Her words were simple, but they were weighed with emotion, an emotion that propelled them to the bed. Silent and admiring, Derek undressed her, venerating the beauty of her curves as he did.
“You’re more gorgeous every time I see you,” he said, kissing her stomach.
It was an affectionate kiss, but it turned into one much more provocative. He continued to kiss her, all the way down to her core. Pulling her closer to the edge of the bed, he spread her legs apart and pressed his tongue against her clit. He circled his tongue around, awakening her body as he drank in her femininity. She moaned with pleasure, savoring the caress of his tongue against her flesh, allowing it to ignite every nerve in her body.
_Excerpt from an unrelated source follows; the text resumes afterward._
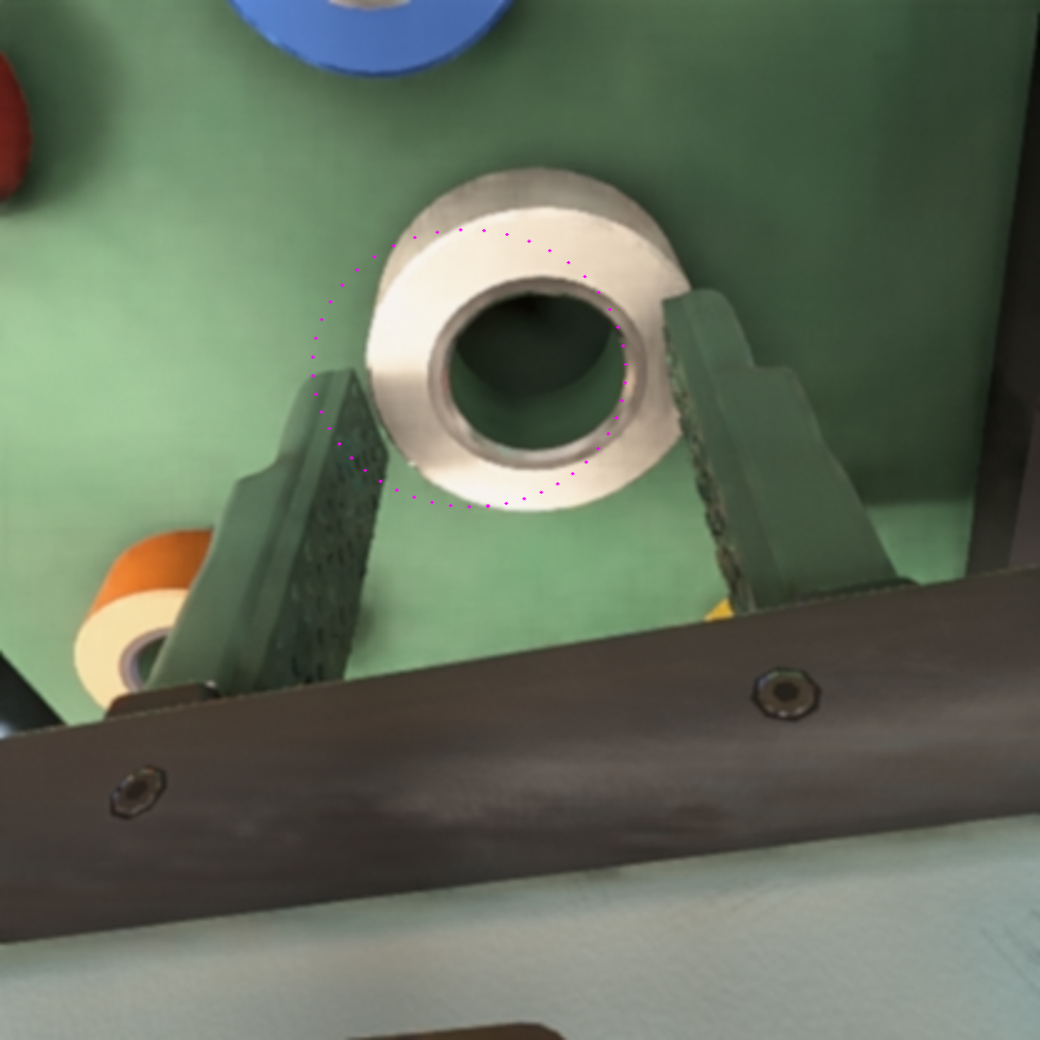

“I want you inside of me,” she said, pulling on his hair, lifting him back up to her. She helped him pull off his T-shirt and remove his jeans and boxers until he was as naked as she was, except for his cowboy hat, which she told him to keep on. It complimented his hard, tanned body perfectly.
Raising her knees, she opened her legs wider, her core pulsing for him to enter her. When he did, sliding his cock into her wetness, her body convulsed with pleasure, relishing the feel of his cock against her inner flesh. He rode her like a gentleman, his movements sweet and smooth, until his need for her took charge. As the heat in her body rose, so did his pace, and he thrust into her with a profound desire, moving in and out of her as their bodies melded into one.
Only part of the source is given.